The water catches you. Mark remembers her saying that once, too, when she showed him how to dive.
. .
. .
He smells chlorine. Or he was dreaming of the smell, maybe. Just like he was dreaming of someone saying his name. As Mark floats to a more wakeful state, he is not sure. He blearily opens his eyes. It is impossible to tell how much time has passed, given that the lights are still on. Ice is stuck to certain spots of the exterior window, spread out in patterns that remind him of ornamental lace, which makes most of the other elements vaguely indistinguishable.
"Mark…"
He rolls towards Addison at the sound of his name – maybe that part was not in the dream he can no longer remember, and from the way her hand is nudging at his shoulder, it becomes clear that she has been trying to wake him. And no, on another deep inhale, Mark determines it is not chlorine. Something beachy, maybe. Whatever they used on Addison during her massage, he thinks.
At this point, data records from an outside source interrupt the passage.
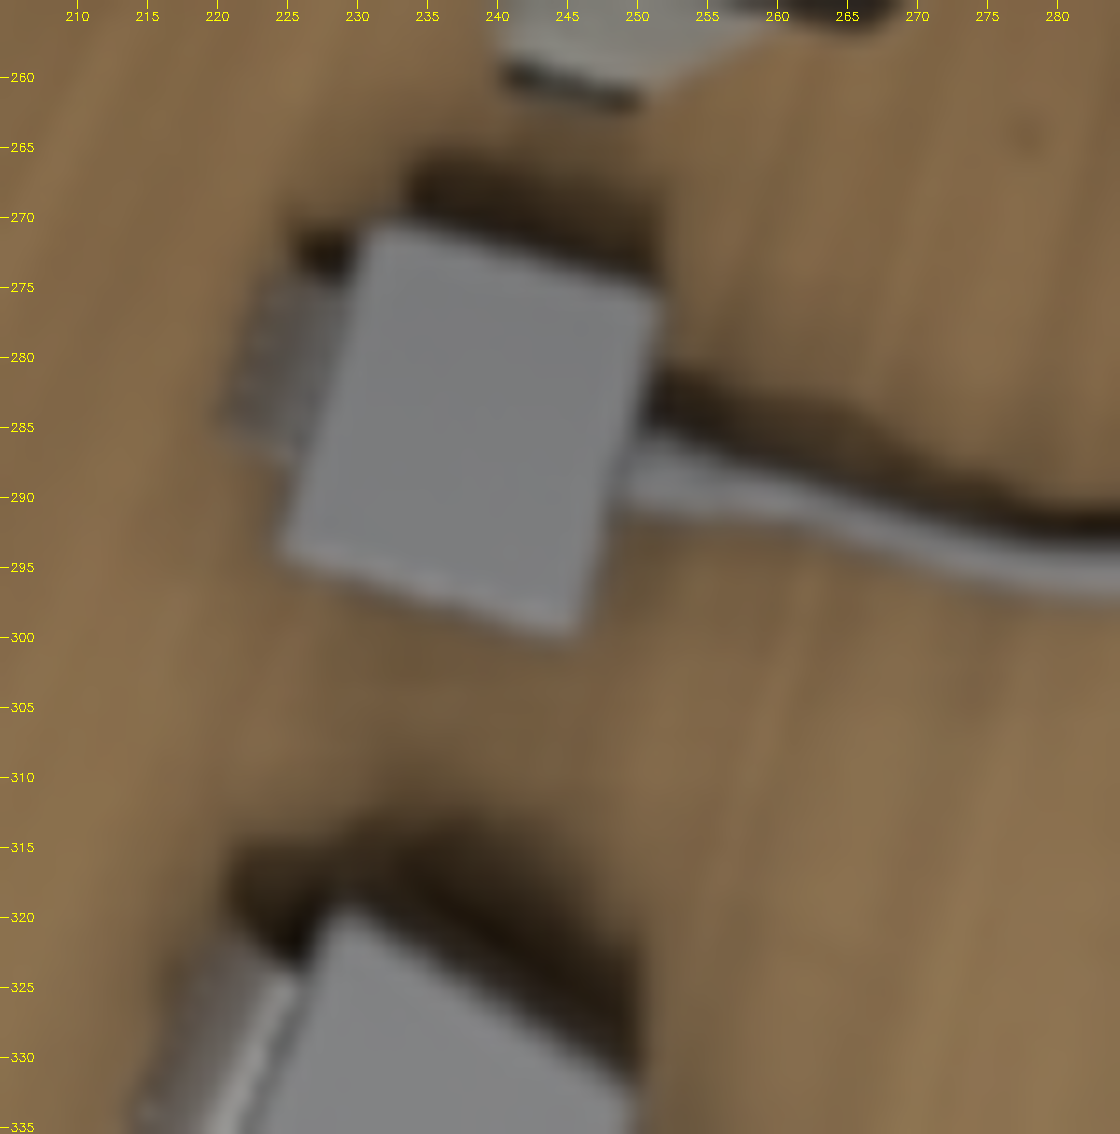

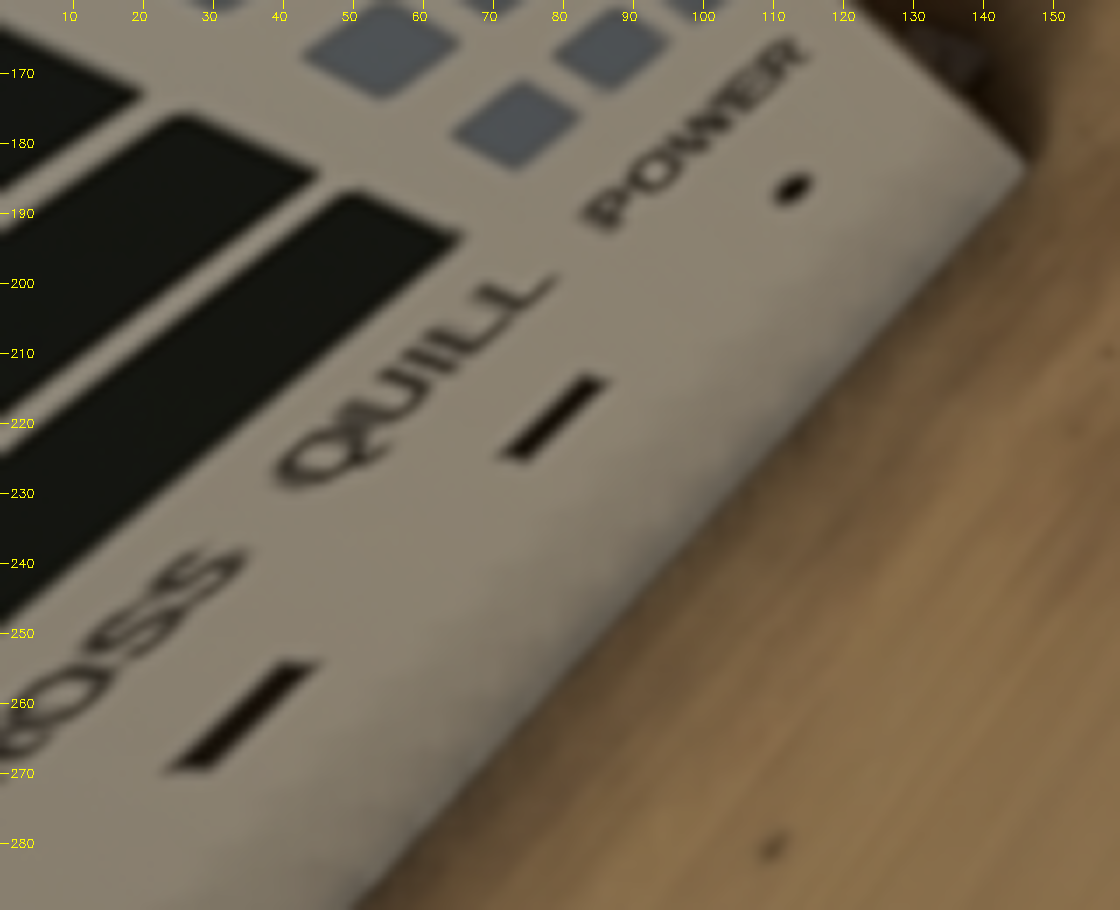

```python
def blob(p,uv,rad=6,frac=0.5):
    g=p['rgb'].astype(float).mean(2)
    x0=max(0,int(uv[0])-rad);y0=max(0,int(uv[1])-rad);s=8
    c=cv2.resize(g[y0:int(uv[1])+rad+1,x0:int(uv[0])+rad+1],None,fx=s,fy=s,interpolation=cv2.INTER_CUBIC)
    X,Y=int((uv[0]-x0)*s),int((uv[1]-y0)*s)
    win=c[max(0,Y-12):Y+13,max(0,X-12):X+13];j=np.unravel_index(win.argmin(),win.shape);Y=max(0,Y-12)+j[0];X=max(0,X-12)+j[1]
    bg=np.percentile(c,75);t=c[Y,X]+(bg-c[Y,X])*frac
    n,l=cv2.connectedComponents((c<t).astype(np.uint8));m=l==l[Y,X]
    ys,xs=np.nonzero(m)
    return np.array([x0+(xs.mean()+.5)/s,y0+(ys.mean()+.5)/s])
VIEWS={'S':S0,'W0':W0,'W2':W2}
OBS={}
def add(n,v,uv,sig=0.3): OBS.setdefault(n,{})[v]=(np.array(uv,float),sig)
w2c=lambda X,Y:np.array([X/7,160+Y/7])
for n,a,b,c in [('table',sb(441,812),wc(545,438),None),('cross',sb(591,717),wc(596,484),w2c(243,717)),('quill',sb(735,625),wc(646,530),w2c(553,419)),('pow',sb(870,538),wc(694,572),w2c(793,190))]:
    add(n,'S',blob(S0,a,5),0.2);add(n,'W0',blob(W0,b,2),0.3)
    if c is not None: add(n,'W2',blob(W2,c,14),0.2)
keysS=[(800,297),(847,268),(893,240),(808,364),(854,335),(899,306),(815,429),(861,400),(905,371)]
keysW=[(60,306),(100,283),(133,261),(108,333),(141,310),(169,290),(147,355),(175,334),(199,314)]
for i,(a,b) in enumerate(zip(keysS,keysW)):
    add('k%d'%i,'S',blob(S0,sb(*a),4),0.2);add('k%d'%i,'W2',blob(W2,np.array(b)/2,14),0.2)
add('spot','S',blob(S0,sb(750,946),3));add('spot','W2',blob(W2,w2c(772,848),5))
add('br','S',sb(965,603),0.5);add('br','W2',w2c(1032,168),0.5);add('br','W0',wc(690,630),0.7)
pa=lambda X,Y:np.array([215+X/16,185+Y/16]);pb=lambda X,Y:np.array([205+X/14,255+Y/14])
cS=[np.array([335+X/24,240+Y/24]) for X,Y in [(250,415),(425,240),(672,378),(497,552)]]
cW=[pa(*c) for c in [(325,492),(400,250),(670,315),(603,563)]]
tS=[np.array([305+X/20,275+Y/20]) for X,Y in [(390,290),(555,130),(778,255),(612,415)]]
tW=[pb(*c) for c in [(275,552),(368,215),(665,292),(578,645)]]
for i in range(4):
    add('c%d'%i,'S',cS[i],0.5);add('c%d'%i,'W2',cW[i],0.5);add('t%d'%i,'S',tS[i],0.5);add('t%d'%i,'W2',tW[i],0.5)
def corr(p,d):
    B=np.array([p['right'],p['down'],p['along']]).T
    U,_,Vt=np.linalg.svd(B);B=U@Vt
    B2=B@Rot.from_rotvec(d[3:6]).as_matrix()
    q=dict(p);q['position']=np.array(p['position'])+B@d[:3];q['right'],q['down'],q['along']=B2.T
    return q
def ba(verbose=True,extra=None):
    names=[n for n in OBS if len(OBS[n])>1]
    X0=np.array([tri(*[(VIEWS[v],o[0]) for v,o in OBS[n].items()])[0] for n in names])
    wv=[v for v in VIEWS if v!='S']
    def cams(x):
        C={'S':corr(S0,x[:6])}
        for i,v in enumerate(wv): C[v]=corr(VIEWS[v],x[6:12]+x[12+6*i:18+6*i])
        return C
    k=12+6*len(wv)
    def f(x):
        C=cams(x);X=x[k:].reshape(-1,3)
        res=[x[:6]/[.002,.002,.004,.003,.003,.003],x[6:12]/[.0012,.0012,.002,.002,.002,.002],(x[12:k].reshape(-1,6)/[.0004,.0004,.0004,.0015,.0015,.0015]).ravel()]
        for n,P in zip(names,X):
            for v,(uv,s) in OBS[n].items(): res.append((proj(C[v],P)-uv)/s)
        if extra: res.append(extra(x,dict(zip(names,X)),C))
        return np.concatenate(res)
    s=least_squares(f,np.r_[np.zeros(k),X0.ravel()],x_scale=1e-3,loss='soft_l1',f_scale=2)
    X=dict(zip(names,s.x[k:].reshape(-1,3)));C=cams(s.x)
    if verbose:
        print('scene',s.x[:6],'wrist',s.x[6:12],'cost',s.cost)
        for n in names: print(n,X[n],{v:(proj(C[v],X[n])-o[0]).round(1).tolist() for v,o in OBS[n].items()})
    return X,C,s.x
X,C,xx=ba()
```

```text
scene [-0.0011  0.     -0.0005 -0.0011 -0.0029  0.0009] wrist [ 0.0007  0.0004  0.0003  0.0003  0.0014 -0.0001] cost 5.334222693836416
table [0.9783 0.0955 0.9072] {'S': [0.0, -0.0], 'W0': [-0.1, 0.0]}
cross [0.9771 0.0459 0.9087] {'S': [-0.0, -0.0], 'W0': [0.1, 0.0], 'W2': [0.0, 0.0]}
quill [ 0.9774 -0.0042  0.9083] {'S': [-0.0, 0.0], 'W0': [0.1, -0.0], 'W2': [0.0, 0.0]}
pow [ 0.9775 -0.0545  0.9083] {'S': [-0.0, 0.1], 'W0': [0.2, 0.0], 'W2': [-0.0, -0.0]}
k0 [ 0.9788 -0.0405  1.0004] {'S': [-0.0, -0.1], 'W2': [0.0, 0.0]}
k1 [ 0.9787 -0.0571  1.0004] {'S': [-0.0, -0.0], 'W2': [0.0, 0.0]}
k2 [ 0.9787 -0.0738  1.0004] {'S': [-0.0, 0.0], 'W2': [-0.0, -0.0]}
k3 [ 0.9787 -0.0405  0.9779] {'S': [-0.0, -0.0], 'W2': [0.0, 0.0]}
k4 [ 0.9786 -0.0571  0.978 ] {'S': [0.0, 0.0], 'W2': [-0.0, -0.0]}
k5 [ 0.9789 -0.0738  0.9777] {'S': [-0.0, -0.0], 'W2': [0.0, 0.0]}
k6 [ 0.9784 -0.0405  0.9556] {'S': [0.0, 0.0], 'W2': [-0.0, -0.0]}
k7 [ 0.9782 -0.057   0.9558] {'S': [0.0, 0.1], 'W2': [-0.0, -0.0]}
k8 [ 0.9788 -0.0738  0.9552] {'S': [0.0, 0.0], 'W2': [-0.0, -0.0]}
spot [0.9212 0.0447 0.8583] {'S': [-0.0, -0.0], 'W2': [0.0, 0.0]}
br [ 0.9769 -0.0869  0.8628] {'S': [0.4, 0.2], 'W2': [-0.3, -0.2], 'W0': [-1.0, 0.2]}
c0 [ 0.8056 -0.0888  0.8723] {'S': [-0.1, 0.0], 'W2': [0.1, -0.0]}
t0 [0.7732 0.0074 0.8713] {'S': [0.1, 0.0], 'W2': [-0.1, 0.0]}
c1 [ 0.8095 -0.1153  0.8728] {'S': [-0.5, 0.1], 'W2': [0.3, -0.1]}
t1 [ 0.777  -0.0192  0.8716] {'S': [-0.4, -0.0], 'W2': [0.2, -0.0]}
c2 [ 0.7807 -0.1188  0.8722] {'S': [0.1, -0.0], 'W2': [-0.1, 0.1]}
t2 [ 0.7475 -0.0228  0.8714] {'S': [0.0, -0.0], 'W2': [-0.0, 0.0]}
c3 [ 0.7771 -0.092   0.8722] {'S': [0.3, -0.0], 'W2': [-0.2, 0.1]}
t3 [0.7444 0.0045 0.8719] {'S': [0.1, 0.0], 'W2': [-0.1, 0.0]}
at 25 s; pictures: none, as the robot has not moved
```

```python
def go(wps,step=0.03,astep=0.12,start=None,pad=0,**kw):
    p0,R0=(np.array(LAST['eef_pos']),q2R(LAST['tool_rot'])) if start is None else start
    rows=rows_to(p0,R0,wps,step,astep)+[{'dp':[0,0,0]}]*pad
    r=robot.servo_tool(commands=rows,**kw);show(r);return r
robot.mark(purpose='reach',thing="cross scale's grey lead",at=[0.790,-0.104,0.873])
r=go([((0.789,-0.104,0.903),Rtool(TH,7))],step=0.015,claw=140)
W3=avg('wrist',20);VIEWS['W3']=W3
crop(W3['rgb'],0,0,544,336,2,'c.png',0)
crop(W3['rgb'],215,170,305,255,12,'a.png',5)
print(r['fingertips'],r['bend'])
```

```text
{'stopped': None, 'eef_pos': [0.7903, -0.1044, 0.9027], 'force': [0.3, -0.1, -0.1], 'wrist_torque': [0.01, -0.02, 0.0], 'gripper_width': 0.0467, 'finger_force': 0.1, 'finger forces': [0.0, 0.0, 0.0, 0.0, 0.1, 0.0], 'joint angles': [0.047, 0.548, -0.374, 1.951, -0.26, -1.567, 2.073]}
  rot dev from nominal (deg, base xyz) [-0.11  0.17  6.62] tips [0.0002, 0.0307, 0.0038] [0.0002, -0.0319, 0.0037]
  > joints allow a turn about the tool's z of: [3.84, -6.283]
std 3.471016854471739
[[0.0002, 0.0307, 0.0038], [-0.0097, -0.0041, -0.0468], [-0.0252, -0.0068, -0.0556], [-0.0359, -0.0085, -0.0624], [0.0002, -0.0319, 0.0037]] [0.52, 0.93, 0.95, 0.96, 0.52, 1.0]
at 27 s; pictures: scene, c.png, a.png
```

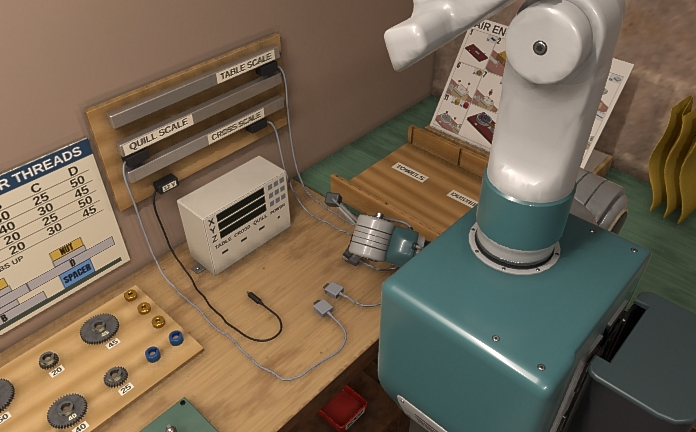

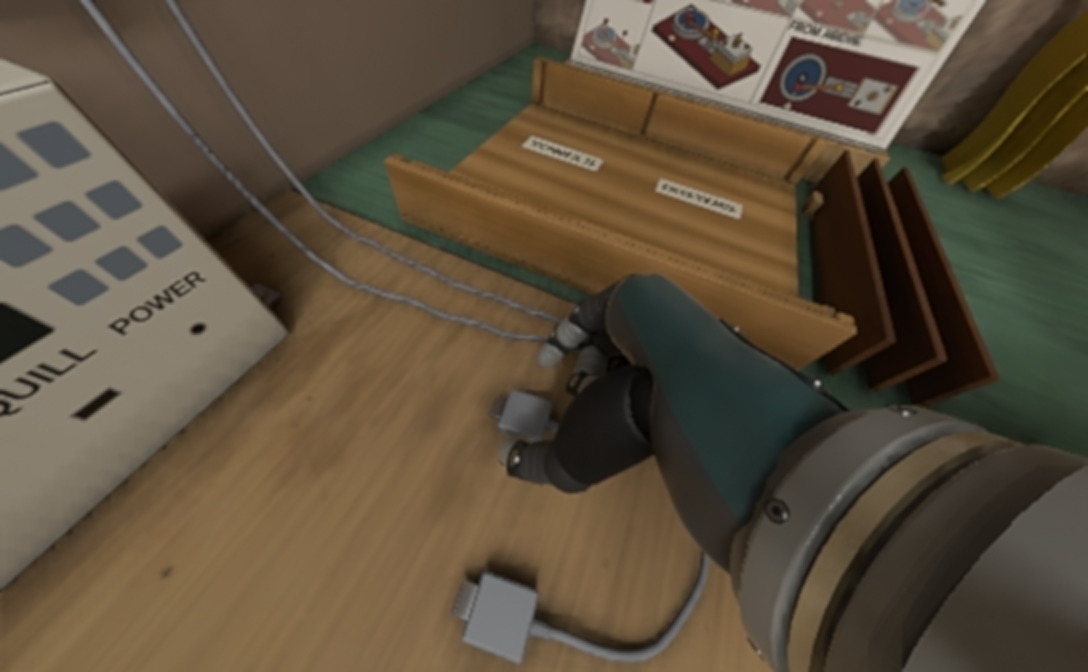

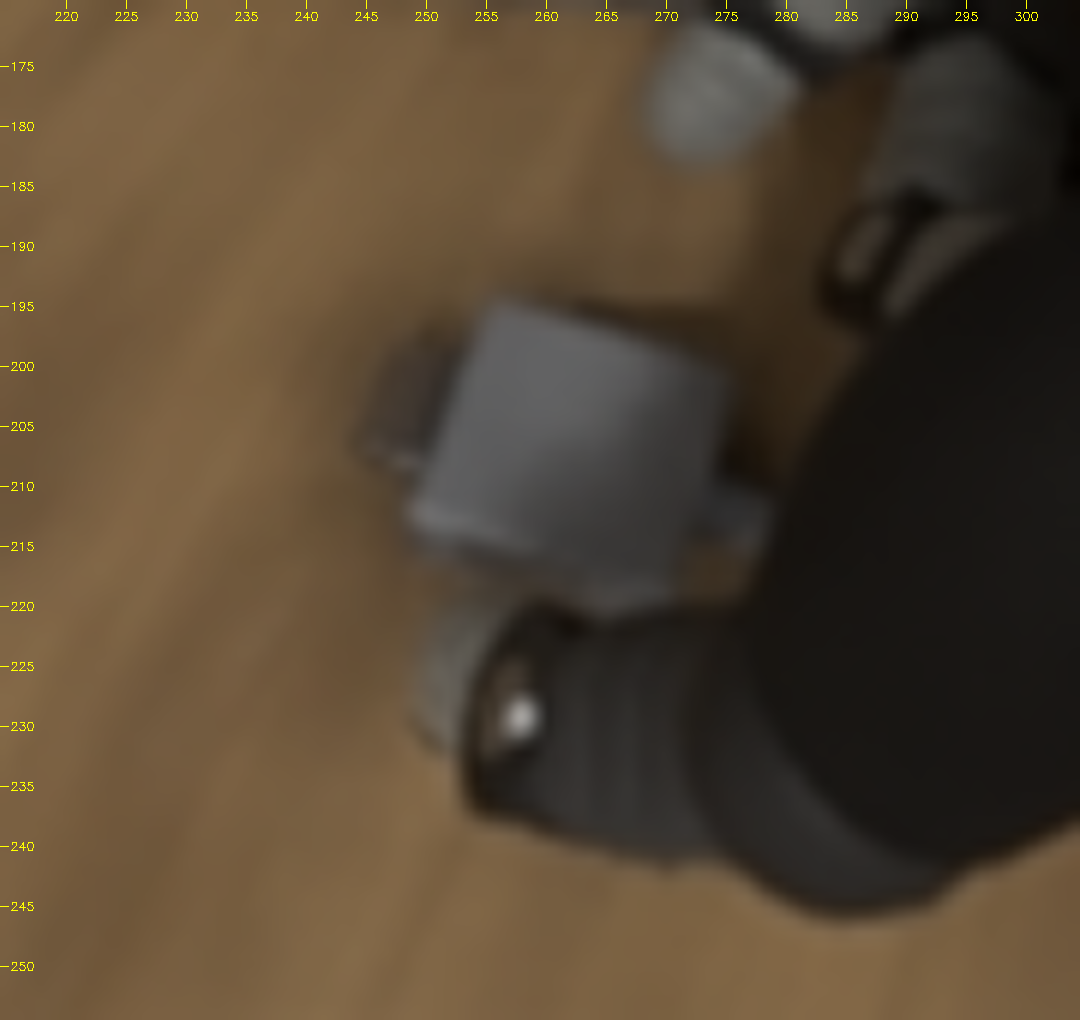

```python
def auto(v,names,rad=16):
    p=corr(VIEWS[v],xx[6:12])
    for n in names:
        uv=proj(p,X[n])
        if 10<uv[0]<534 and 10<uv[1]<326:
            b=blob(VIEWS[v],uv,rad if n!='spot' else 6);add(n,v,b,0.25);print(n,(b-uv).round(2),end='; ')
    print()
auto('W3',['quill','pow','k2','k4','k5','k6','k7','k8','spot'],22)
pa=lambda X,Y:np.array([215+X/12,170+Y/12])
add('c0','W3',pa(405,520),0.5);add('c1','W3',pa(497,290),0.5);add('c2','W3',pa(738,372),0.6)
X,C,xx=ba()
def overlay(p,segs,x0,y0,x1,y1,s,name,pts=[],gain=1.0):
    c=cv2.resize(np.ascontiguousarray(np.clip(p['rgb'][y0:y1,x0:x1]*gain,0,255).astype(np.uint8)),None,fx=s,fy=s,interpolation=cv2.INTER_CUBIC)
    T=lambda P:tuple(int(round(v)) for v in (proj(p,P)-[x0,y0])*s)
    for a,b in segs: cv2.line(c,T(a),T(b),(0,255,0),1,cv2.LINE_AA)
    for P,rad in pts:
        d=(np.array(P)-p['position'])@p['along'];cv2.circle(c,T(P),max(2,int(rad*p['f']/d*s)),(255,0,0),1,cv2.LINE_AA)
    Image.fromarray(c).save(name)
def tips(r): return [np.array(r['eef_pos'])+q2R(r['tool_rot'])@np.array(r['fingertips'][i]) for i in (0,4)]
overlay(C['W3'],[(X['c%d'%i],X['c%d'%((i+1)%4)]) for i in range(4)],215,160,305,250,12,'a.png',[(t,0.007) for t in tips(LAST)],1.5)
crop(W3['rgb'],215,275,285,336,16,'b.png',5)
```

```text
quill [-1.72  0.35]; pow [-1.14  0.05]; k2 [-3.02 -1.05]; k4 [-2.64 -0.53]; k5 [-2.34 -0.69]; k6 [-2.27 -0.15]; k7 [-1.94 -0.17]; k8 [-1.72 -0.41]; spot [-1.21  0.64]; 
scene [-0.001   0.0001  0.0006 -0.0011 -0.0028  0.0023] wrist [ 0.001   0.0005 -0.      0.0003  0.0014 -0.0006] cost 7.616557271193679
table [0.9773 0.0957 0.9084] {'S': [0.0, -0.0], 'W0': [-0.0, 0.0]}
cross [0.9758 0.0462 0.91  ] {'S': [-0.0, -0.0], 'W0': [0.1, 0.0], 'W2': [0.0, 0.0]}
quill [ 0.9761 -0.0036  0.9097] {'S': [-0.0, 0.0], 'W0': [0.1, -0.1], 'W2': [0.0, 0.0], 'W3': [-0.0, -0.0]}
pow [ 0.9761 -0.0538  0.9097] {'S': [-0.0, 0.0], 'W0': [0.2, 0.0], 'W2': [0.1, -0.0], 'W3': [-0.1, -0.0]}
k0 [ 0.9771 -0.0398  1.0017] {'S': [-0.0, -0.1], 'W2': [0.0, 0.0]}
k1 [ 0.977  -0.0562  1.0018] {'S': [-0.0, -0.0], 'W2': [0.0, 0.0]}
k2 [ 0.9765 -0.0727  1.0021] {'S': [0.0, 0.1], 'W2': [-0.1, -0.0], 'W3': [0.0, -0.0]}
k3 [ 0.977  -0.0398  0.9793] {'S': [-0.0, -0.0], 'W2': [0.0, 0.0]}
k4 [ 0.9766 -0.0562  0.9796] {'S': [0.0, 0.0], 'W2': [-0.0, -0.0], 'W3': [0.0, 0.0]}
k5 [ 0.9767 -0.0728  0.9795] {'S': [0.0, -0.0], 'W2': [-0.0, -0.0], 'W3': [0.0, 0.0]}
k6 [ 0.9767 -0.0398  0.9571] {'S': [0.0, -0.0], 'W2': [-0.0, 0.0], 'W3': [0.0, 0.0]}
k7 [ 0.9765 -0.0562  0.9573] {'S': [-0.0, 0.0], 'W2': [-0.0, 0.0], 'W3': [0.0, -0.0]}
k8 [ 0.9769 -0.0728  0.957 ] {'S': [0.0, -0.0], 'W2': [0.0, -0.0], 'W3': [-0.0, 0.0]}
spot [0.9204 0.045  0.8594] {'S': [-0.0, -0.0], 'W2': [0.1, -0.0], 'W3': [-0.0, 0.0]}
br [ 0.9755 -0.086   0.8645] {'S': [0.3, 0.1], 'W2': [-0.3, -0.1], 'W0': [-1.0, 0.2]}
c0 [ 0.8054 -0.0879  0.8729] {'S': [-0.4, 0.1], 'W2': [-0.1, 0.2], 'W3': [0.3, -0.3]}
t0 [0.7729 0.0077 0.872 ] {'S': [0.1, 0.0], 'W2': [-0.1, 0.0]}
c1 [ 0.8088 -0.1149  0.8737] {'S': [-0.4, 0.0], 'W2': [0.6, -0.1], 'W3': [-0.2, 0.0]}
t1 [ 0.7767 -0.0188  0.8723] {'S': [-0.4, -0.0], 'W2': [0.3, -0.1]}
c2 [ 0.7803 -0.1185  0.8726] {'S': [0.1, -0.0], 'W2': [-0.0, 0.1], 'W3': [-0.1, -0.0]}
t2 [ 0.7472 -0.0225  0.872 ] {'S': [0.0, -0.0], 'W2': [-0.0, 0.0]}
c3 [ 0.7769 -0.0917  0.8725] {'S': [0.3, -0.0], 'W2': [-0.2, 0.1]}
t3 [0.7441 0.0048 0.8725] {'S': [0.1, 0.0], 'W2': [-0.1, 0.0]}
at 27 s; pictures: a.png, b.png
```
He is used to the moisturizer she smooths over her stomach, and the faint scent of vanilla that lingers on her pulse points even at the end of a long day.
Addison's expression looks guilty when he focuses on her. "I'm sorry," she says, a shy smile gracing her lips. "I know I should let you sleep, but -"
"It's okay." He raises a hand to touch her cheek. "What is it? Are you okay?"
"Yeah, I just…" she takes his hand and guides it down to the swell of her stomach.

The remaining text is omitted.